Last month, Gooding had to play the movie “Frozen,” a movie he had already run when it was released previously in November. This month, Gooding had to play the movie “The Nut Job” for two consecutive weekends. Both weekends, it was because no newly released movie was available on 35-millimeter film.

“There were no other prints I could get,” he said. “I call the companies and ask for new movies, but other theaters are keeping the prints. It’s like renting a movie from a rental store. If the movie isn’t there, you’re out of luck.”

Gooding said every studio tells him the same thing when he asks for new movies.

The Crystal Box Office Theatre contains one screening room, which seats 240. The theater was built in 1947 and continues to play movies three times a week.

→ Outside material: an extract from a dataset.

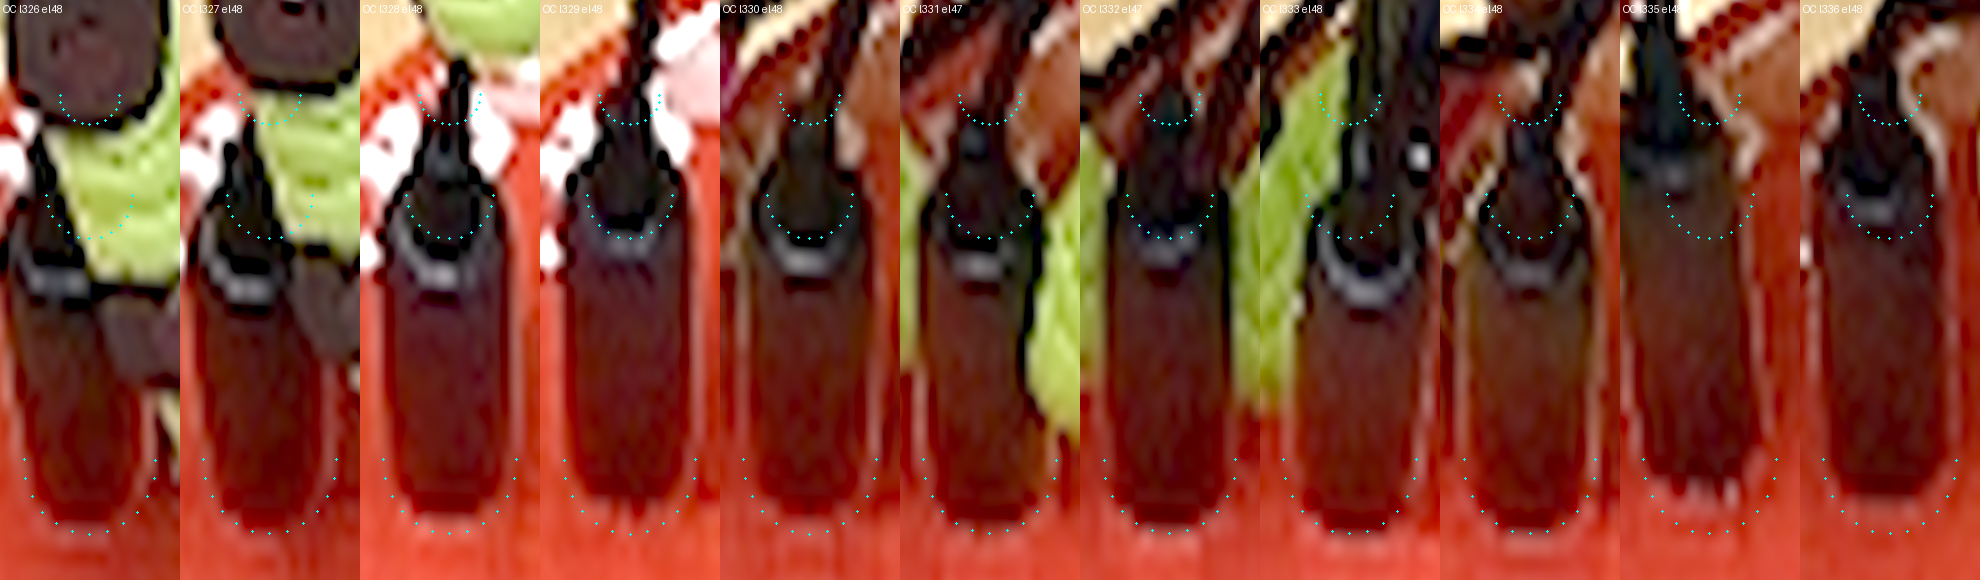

“They always respond, ‘If you’re digital, there’s no problem,’” he said.

Gooding said it will only be a matter of time before he is is only able to show movies that have been out of theaters for several months, some already on DVD. If that happens, Gooding believes the theater will begin to suffer.

“People don’t come here to see movies they could have seen months ago,” he said. “The worst case scenario, we close. I’m looking at options, but I don’t like to think about that. I don’t think it will come to that, but you never know.”

For Susie Berry, who spends time working concessions and helping out at the theater with her husband, Mike, losing the theater would be difficult to handle.

“We’d be devastated,” she said. “I’ve been coming here since I was a little girl. It’s always been here.”

Berry said she saw her very first movie at the Crystal theater when she was young, “Pinocchio,” and her daughter also saw her first movie at the very same theater.

“Kids come here on their first dates, they grow up here,” she said. “Because it’s a smaller, friendly theater than in bigger cities, it’s a completely different experience. The theater is a big part of our community.”

Gooding has begun fundraising efforts to raise money for a new projector.

T-shirts and sweatshirts are available for purchase at the Crystal Box Office Theatre, with proceeds going toward purchasing a new digital projector for the theater.

“We’re trying to do some fundraising and we’ve had some people make some donations,” he said. “We’re selling T-shirts and blankets as well.”

Gooding said while he doesn’t want to ask for assistance, he doesn’t believe he has many other options.

“If this would be six, seven years ago, I’d have no problem taking out a loan for this,” he said. “But now, we’re not at the point where the bank can just hand over a loan. It’s not that easy.”

Gooding is hoping to obtain a projector before the busier summer season when Crystal Lake is flooded with “snowbirds” who return home to their cottages.

“My goal is to have a new projector by summer, but we’ll see,” he said.

The Crystal Box Office Theatre is open every Friday, Saturday and Sunday, with one showing at 8 p.m. each evening.
Gooding said when patrons visit, they can purchase the shirts and blankets or make a donation if they wish at the concession stands.

“Every little bit helps,” he said.

Donations can also be mailed to Crystal Box Office Theatre, Box 161 Crystal, MI, 48818.